Fort Wayne-based Star Financial Bank submitted the only bid for Renaissance Bay, a 55-acre development at Keystone Avenue and 78th Street. Plans for the $150 million project called for 300 condominium units ranging in price from $350,000 to $800,000.

A Marion County Sheriff’s Department spokeswoman said the bank paid $6.5 million for the property.

John McCreary, the bank’s regional president in Indianapolis, declined to confirm the price but said it represented the assessed value of the property.

Star Financial intends to sell the land, which has generated substantial interest, McCreary said.

“There are a number of parties that are interested in it that have talked to us over the past 12 months,” he said.

Henry Efroymson, chairman of the bankruptcy and restructuring group at Indianapolis-based law firm Ice Miller LLP, said it’s not unusual for a lender to be the only bidder at a sheriff’s sale.
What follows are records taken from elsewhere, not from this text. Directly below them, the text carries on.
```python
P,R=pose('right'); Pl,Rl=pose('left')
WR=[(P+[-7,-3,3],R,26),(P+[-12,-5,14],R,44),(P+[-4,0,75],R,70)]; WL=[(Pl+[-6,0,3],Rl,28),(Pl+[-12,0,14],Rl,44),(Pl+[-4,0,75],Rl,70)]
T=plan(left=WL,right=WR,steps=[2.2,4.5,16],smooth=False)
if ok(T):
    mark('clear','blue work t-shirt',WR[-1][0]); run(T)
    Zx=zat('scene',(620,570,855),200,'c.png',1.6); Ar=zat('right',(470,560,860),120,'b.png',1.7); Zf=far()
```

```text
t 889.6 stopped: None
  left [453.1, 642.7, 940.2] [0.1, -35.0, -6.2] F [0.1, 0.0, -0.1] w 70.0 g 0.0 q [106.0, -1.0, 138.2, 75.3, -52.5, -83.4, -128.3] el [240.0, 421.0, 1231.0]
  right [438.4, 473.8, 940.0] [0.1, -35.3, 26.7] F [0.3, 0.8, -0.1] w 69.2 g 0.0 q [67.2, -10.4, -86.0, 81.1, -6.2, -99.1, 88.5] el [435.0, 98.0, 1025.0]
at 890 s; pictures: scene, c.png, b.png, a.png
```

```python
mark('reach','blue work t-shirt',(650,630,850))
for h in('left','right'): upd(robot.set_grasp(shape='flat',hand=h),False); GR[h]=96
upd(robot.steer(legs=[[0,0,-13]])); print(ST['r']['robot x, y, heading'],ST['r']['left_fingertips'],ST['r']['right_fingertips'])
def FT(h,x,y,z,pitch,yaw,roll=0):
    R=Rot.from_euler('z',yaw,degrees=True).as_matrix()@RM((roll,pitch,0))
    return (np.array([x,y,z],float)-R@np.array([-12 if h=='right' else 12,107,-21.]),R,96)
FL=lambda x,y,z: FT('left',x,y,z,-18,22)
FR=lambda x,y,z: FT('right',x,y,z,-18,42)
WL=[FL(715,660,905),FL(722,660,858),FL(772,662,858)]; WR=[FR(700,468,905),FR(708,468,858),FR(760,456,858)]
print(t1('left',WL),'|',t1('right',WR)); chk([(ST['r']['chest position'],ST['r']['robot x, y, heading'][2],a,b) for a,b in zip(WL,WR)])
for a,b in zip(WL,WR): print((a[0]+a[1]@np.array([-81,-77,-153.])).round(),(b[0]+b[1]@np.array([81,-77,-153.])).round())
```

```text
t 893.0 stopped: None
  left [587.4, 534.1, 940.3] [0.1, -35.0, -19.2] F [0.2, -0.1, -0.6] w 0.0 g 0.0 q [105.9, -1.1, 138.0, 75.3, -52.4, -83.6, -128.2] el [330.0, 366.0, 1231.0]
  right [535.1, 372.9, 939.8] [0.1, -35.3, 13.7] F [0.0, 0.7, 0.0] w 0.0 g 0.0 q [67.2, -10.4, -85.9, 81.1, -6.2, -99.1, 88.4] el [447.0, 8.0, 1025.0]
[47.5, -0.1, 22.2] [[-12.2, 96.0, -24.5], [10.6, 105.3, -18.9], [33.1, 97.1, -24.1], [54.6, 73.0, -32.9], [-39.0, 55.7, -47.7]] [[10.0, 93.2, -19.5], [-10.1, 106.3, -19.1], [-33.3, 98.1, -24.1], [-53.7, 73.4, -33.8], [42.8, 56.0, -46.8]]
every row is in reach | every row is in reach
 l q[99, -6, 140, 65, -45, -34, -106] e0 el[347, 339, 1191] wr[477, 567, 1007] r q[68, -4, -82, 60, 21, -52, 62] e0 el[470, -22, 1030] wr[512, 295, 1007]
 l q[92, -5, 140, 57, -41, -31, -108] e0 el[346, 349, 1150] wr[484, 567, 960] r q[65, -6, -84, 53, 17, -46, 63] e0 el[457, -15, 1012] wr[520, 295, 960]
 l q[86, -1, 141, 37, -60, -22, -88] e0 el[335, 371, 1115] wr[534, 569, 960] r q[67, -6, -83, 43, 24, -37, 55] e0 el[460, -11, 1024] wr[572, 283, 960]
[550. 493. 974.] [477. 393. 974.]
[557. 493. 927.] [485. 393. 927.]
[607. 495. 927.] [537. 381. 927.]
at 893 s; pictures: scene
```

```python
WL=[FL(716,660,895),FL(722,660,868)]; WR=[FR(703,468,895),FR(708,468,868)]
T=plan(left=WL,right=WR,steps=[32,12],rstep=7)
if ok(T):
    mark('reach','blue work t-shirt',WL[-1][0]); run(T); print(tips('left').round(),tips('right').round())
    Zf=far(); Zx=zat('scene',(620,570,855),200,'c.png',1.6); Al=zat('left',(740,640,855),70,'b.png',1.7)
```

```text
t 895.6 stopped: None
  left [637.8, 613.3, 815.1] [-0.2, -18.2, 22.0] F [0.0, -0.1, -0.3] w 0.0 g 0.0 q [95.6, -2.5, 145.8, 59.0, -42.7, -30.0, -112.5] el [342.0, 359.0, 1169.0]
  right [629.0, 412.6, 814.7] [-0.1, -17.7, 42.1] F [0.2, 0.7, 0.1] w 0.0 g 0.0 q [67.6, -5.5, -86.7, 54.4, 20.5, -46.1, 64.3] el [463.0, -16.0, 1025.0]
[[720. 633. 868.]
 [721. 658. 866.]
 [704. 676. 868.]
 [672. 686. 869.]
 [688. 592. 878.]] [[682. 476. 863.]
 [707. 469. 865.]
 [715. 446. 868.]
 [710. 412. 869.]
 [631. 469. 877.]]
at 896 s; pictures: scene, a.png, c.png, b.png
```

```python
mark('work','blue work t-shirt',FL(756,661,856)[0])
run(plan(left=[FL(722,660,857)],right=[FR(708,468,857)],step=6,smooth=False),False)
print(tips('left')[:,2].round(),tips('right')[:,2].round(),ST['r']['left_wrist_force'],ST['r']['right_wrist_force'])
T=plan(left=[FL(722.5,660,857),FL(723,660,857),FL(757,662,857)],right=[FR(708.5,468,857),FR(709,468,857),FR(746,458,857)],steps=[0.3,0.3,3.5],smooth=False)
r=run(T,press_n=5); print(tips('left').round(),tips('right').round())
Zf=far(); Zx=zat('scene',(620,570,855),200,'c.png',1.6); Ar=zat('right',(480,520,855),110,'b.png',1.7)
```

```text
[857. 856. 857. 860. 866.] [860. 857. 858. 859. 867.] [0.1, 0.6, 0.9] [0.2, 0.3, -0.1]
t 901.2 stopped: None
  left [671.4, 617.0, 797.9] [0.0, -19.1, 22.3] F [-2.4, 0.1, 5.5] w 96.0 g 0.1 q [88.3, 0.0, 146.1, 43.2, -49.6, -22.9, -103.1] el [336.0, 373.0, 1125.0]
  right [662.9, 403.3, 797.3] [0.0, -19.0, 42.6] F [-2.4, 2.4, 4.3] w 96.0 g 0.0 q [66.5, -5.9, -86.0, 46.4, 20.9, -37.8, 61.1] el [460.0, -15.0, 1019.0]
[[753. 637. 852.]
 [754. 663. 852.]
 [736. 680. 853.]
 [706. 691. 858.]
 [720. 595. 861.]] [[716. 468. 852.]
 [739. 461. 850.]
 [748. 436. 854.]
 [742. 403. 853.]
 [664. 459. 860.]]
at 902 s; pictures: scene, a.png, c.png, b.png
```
Typically, the move gives parties interested in a property more time to submit a bid, he said, and they can get more information on a property from a bank than they could at the sale.

Star Financial said in court filings that the developer, a partnership of Sunstone Properties and Shiel Sexton Co., stopped making payments in April 2010.

Defendants in the case are listed as Renaissance Bay Associates, which the local builder Shiel Sexton is a partner in, along with House Investments, an Indianapolis company that specializes in equity financing and mezzanine debt.

A court docket shows the case was closed in April, and a judgment of more than $3 million entered for the bank. The sheriff’s sale was ordered in April.

Shiel Sexton had a role building the project but not an equity interest, Executive Vice President Richard “Buddy” Hennessey told IBJ in December.  

The developer managed to build only a handful of the proposed buildings, inspired by the architecture of South Carolina. The property borders a 25-acre lake that connects to the White River.

A buyer likely would consider converting the unfinished condo project into apartments, taking a similar tack as the buyer of downtown’s The Maxwell. Condo sales have been especially weak in recent years, while apartment rent rates and occupancies have risen.

The Renaissance site actually had been home to an apartment complex called The Landings before the developers trucked in massive quantities of fill dirt to make way for the tony condos.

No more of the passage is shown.